Allah; bizi mallarımız canlarımız, sevdiklerimizle, kimi zaman artırarak, kimi zaman eksilterek imtihan edecektir. Bize hayır gibi gelen şeylerde şer, şer gibi gelen şeylerde Allah hayır murat etmiş olabilir. Biz bilmeyiz, Allah bilir. Allah, servet ve iktidarı halklar ve ülkeler arasında evirir, çevirir. Her topluluk layık olduğu gibi idare olunur.

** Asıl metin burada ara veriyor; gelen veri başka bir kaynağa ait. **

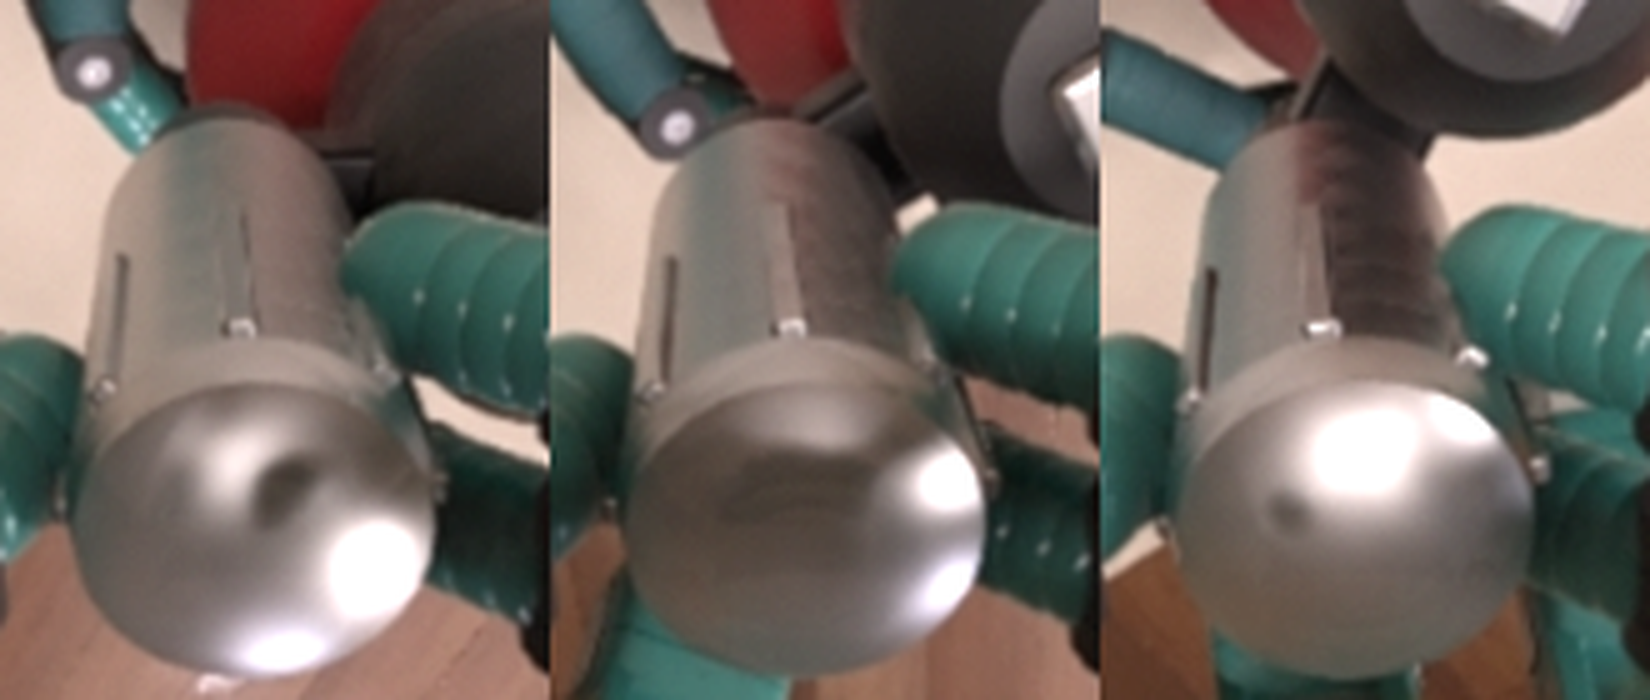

Biz kendi hakkımızdaki hükmü değiştirmeden, Allah bizim hakkımızdaki hükmünü değiştirmeyecektir. Allah’ım, biz senden razıyız, yeter ki sen bizden razı ol! Bizi her zaman sabredenlerden, şükredenlerden ve direnenlerden bulacaksın!
Mal, güç, servet ve iktidarla övünmeyin. Veren Allah alır da! Hele gücümüz ve servetimiz, aklımız ve imanımızın önene geçerse, yani güç ve servetimiz aklımız ve imanımıza yön vermeye başlarsa bu Allah’ın gücüne gider.. Herkesin bir kaderi, rızkı ve eceli vardır. Ne haşa Allah’ı kıyamete zorlayabilirsiniz, ne de iktidara.. Bunların “Allah’tan” değil de “sizden olduğunu” vehmine kapılırsanız Allah’ın rahmetinden uzaklaşır ve gazabını hakkedersiniz..
Ben şimdikinin 100 katı güç ve servete ihtiyacımız olduğunu düşünüyorum ama daha şimdiden gücümüz ve servetimiz aklımız ve imanımızın önüne geçmeye başladı. Unutmayın, bu helak sebebidir..
Bizim bugünkü Osmanlıcılığımız “Lale Devri” Osmanlıcılığı. “Ramazan şenlikleri” diye Osmanlı çınarını kemirenlerin, direklerarası eğlence kültürünü gelenek gibi sunmaya çalışan bir akıl var peşimizde. Tanzimat kafası bizim sermayedarlarımızın, üniversite mezunlarımızın, bürokratımızın kafası. Bizim içimizde de Halaskâr Zabitan fikrine sahip, siyasetçi kılıklı İttihatçılarımız var artık.
Hep ötekileri değil, biraz da kendimizi hesaba çekmemiz lazım.
SİAD’larımız ne alemde.. Dün 28 Şubat sürecindeki MÜSİAD kaçkınları şimdi hepsi yeniden MÜSİAD’çı oluverdiler.. SİAD’ların arasında o kadar çok her devrin adamı tipinde adam var ki. Dikkat; yazın, dün MAZLUMDER’in başına gelenler, bizim SİAD’ların da başına gelebilir..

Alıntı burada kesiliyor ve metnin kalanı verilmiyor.